There are signs that these combined efforts are slowly increasing officer numbers. In March 2017, there were 18,403 Band 3–5 officers – a slight increase on the 18,372 in post in March 2016, but still 26% below 2010 levels. Between October 2016 and June 2017, there was a net increase of 800 FTE Band 3–5 officers, and at the end of June, a further 738 candidates had job offers and were booked onto Prison Officer Entry Level Training (POELT) courses – an indication of future officers in the pipeline, although some may drop out. In September, the Government announced that it was accepting the recommendations of the Prison Service Pay Review Body and giving prison officers an average pay increase of 1.7% in order to help recruitment and retention – breaking the public sector pay cap.
The combination of staff reductions since 2010, and current moves to recruit officers, means that experience levels among staff are changing, as detailed in Box 4.3.
Box 4.3: Experience among prison officers 
The proportion of Band 3–5 officers with less than two years’ experience is rising: from 15.7% in March 2016 to 24% in March 2017.
At the same time, the proportion of officers with 10 years’ or more experience is falling: from 63.4% in March 2016 to 61% a year later.
Many of the Government’s efforts to boost staff numbers have centred around recruitment, but major problems persist with the retention of prison officers. In the 12 months to June 2017, the leaving rate for Band 3–5 officers was 9.3%, an increase of 1.4 percentage points on the previous year. High turnover also means that, to have 2,500 net new officers in place, many more will need to be recruited. The House of Commons Justice Committee previously found that, in 2015, when 2,250 officers were recruited, high leaving rates meant that the net gain was only 440 staff.
The size of the prison population remains broadly constant.
In June 2017, there were 85,863 prisoners across England and Wales – a slight increase on the 85,134 in June 2016. Due to the steady levels of the prison population, overcrowding has not significantly worsened in recent years. In 2016/17, 24.4% of prisoners were held in crowded conditions, compared to 24.5% in 2015/16.
However, although the prison population has been stable in recent years, it has significantly increased since the mid-1990s: between 1995 and 2010 the population rose by 66%. Therefore, while the number of prisoners held in crowded conditions has remained steady since 2009, it has increased over the longer term: the proportion of prisoners held in doubled accommodation – where two prisoners are held in a cell designed for one – rose from 16.5% of prisoners in 1995/96 to 23.6% in 2016/17, as the estate struggled to cope with an increasing population. In February 2017, a new ‘super-prison’, HMP Berwyn, opened in Wrexham, with the capacity to hold over 2,000 inmates. One month later, the Government announced plans to create 5,000 ‘modern’ prison places by 2020, by opening two new facilities and redeveloping two existing prisons.

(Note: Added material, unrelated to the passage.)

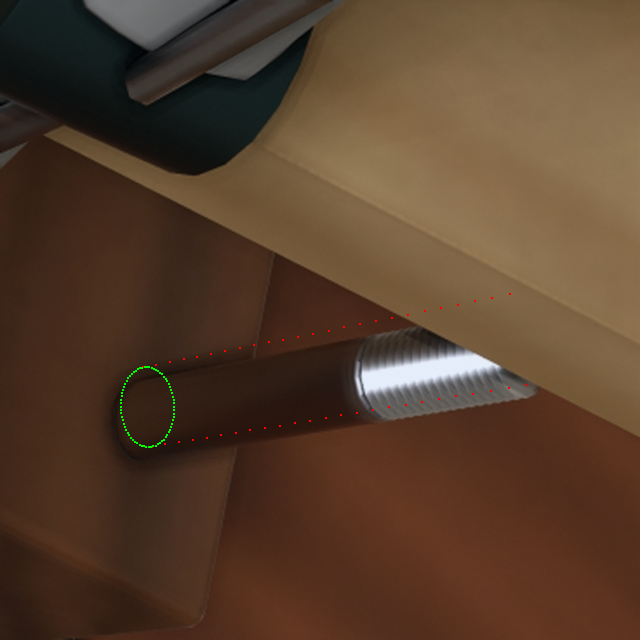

The demography of the population is also changing, creating new and future pressures. For one thing, the prison population is becoming notably older: between 2002 and 2016, the number of prisoners aged over 50 almost trebled, with 12,600 prisoners aged over 50 in 2016 – around a seventh of the prison population. The number of prisoners aged over 70 is expected to rise by 35% by 2020. This is partly due to changes in the mix of offences, in particular historical sex offences, which have contributed to a higher average custodial sentence length. These offenders are also more likely to be older. The ageing prison population may raise new challenges for HMPPS, for example in terms of the design of prison buildings, and the provision of health care services and end-of-life care.
But rates of violence continue to rise – assaults on staff have risen by 124% since 2009.
In the year to March 2017, there were 26,643 assaults in prisons – a record high. There were 7,159 assaults on staff, a 124% increase on the year to March 2009. This continues a trend seen since 2013. In the last year alone, assaults on staff have increased by 32%. The number of serious assaults on staff has also risen – from 282 in the year to March 2009, to 805 in the year to March 2017. Much of this increase has also come since 2013 – rates of serious assaults on staff have almost trebled since then.
Prisoner-on-prisoner assaults also continue to rise. There were 19,361 incidents in the year to March, a 53% increase on the year to March 2009. The number of serious prisoner-on-prisoner assaults has risen 21% in the last year, from 2,334 to 2,825.
Levels of violence are such that, of the 29 local and training prisons inspected in the last year, 21 were rated ‘poor’ or ‘not sufficiently good’ in relation to safety. HM Inspectorate of Prisons (HMIP) was clear that increased violence can be related, at least in part, to staff shortages, which “make it impossible to provide a decent, rehabilitative environment” and lead to restricted regimes, causing greater frustration.
The increased presence of new psychoactive substances (NPS) in prisons is also thought to have worsened violence, given the specifically behaviour-altering properties of such substances. Government has moved to curb NPS. The Psychoactive Substances Act 2016 made possession of NPS within custodial institutions an off nce, and mandatory drug tests can now cover NPS. Greater use is also to be made of sniffer dogs in detecting drugs. However, in 2016, 225 kilos of drugs were found in prisons, suggesting that NPSs remain prevalent. Some prisons have now begun to supply advice to new prisoners on how to reduce the risks of harm from drugs – although HMIP has warned that too many prisons lack eff ctive strategies to respond to the problem.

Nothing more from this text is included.